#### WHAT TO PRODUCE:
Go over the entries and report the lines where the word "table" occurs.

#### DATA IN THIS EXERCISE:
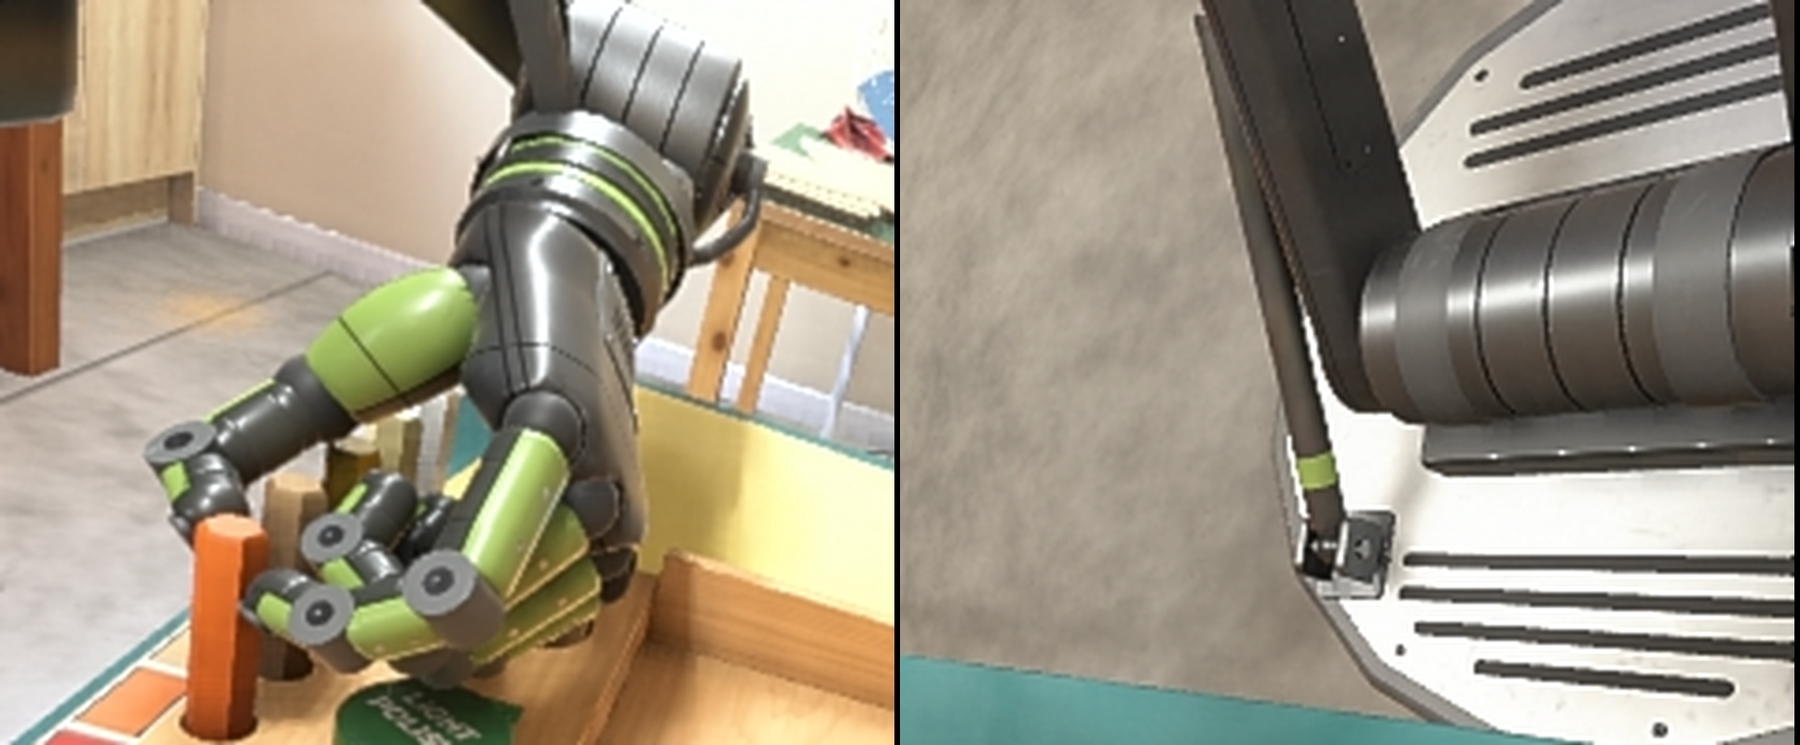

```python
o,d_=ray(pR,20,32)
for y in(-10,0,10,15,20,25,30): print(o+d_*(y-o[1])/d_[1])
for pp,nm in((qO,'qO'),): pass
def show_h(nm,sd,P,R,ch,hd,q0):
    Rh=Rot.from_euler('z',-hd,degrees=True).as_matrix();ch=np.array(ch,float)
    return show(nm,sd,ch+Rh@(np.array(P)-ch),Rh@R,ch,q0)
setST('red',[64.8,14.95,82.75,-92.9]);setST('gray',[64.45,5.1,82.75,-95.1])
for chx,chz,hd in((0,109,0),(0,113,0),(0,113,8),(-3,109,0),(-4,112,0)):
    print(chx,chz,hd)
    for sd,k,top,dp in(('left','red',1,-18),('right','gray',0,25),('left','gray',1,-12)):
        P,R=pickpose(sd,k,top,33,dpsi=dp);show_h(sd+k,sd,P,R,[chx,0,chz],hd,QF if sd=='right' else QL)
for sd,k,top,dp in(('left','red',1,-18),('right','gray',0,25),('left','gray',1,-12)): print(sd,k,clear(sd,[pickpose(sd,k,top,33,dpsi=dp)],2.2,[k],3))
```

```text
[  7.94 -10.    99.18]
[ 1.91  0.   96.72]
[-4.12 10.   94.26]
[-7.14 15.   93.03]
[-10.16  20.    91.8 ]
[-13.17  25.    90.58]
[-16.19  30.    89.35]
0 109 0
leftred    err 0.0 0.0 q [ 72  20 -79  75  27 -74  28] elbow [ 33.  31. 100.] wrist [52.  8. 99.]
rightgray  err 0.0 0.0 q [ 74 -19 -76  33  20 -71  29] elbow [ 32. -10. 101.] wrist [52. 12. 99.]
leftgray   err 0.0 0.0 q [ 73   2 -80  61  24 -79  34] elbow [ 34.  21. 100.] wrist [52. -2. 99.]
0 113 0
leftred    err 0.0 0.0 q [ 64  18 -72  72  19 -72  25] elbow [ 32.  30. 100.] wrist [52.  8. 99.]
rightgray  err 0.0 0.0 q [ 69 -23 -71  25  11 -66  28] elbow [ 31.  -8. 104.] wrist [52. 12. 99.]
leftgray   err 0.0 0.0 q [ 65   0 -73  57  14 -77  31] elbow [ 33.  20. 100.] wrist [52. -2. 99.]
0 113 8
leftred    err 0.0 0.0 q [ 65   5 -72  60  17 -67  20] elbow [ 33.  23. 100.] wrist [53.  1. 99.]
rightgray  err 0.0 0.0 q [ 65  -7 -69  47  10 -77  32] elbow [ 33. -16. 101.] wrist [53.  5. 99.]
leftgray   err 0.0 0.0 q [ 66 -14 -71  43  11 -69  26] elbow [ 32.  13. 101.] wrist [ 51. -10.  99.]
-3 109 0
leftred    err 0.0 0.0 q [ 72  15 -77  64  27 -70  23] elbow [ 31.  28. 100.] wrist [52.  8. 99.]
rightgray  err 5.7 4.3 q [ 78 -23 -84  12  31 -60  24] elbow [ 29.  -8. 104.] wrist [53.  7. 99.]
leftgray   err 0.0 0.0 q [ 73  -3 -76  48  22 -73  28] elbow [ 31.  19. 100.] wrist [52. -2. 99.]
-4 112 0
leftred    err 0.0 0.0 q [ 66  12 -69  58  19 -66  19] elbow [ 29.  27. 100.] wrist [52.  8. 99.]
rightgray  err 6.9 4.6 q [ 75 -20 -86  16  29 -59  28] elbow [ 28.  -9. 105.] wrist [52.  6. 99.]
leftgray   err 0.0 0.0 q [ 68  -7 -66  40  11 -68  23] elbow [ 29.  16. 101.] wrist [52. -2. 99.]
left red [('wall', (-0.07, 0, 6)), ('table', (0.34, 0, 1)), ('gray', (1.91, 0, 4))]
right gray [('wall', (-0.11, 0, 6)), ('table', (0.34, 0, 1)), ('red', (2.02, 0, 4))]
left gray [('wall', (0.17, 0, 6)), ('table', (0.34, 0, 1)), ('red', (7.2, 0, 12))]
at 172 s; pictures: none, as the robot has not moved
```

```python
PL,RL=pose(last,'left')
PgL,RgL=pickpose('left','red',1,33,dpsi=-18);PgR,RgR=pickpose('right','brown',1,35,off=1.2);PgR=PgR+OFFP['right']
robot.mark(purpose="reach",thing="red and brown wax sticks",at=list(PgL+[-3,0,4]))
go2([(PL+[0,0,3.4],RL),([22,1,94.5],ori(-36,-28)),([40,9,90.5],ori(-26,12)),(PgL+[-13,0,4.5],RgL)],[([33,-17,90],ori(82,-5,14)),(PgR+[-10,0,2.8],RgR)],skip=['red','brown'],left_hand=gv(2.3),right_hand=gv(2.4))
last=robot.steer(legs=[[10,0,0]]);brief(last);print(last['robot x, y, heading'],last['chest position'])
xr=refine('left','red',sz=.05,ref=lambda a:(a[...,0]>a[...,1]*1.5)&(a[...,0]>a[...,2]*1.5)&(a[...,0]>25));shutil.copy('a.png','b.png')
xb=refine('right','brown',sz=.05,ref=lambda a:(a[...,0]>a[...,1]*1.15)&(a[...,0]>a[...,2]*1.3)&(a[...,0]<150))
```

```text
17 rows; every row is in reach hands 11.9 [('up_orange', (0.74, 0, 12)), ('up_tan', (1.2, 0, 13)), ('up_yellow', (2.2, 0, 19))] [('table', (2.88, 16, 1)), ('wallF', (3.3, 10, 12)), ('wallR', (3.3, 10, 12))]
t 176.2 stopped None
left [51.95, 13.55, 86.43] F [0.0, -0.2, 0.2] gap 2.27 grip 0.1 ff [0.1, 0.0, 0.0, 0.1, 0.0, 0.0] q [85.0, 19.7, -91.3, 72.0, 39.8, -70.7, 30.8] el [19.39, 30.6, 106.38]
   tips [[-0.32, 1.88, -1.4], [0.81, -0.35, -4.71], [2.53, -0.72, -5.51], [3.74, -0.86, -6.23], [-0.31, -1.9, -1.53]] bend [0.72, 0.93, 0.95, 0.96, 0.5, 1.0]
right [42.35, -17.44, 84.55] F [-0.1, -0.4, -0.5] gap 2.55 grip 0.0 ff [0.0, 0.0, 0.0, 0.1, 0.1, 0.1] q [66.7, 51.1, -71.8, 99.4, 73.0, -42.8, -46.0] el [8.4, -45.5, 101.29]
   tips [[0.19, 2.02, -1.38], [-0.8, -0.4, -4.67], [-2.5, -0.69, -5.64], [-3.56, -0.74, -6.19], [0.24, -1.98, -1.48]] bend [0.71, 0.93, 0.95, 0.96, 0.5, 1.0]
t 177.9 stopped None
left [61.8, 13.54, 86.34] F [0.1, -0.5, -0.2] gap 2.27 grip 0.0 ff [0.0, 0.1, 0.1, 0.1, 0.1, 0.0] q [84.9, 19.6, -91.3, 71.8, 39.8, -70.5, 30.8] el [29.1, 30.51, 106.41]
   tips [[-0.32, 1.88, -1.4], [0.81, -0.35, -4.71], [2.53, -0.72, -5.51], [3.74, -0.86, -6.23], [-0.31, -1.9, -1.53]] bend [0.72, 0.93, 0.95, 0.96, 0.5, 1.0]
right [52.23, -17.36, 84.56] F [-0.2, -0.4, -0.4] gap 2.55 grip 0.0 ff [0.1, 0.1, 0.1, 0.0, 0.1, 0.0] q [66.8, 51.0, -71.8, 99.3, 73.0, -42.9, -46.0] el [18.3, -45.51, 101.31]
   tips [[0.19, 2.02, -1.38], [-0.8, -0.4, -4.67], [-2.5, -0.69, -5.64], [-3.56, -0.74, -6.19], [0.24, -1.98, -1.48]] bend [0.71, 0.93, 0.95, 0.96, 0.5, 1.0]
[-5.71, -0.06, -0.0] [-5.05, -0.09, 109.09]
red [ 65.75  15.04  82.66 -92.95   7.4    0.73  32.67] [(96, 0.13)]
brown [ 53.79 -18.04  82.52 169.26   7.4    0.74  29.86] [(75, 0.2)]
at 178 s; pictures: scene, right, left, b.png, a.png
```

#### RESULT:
left red [('wall', (-0.07, 0, 6)), ('table', (0.34, 0, 1)), ('gray', (1.91, 0, 4))]
right gray [('wall', (-0.11, 0, 6)), ('table', (0.34, 0, 1)), ('red', (2.02, 0, 4))]
left gray [('wall', (0.17, 0, 6)), ('table', (0.34, 0, 1)), ('red', (7.2, 0, 12))]
17 rows; every row is in reach hands 11.9 [('up_orange', (0.74, 0, 12)), ('up_tan', (1.2, 0, 13)), ('up_yellow', (2.2, 0, 19))] [('table', (2.88, 16, 1)), ('wallF', (3.3, 10, 12)), ('wallR', (3.3, 10, 12))]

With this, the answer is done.